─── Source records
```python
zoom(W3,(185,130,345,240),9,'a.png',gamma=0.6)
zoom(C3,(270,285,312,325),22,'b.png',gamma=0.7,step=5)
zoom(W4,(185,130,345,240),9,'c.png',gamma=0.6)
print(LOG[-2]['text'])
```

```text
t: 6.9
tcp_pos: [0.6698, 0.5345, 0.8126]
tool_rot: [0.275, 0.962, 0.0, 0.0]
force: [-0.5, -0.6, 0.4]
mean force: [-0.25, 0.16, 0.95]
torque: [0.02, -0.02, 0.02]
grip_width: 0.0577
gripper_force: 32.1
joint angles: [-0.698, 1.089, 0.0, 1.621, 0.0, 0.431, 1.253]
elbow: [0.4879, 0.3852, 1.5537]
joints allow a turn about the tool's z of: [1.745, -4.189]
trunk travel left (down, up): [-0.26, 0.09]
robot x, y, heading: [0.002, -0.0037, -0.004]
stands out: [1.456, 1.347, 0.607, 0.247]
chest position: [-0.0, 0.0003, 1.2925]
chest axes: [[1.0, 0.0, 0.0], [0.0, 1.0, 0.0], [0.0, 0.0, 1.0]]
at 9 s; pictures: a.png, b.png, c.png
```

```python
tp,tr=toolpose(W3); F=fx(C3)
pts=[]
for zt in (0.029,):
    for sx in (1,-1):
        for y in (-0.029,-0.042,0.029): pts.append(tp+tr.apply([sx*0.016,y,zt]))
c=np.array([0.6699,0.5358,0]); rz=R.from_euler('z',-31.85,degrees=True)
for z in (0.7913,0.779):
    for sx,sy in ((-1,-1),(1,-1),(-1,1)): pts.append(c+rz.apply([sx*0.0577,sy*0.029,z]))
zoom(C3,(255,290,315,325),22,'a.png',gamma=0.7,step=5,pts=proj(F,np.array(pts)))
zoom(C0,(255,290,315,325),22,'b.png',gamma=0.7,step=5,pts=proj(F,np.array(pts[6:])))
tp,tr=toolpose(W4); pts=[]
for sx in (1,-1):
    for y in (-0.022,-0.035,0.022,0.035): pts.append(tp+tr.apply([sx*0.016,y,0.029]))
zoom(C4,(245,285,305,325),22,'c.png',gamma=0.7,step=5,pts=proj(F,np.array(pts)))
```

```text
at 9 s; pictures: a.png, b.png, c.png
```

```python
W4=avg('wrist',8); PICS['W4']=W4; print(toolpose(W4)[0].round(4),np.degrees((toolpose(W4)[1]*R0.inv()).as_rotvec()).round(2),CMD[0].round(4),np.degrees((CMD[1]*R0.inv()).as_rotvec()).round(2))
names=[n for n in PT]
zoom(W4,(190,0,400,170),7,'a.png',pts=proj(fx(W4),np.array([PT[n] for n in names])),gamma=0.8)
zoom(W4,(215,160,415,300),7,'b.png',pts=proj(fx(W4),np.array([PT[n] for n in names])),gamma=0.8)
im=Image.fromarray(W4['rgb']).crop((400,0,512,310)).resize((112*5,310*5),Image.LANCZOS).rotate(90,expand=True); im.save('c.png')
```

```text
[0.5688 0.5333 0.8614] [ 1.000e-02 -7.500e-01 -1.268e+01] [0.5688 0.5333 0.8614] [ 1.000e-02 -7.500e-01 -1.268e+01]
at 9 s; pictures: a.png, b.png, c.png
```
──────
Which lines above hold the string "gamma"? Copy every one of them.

zoom(W3,(185,130,345,240),9,'a.png',gamma=0.6)
zoom(C3,(270,285,312,325),22,'b.png',gamma=0.7,step=5)
zoom(W4,(185,130,345,240),9,'c.png',gamma=0.6)
zoom(C3,(255,290,315,325),22,'a.png',gamma=0.7,step=5,pts=proj(F,np.array(pts)))
zoom(C0,(255,290,315,325),22,'b.png',gamma=0.7,step=5,pts=proj(F,np.array(pts[6:])))
zoom(C4,(245,285,305,325),22,'c.png',gamma=0.7,step=5,pts=proj(F,np.array(pts)))
zoom(W4,(190,0,400,170),7,'a.png',pts=proj(fx(W4),np.array([PT[n] for n in names])),gamma=0.8)
zoom(W4,(215,160,415,300),7,'b.png',pts=proj(fx(W4),np.array([PT[n] for n in names])),gamma=0.8)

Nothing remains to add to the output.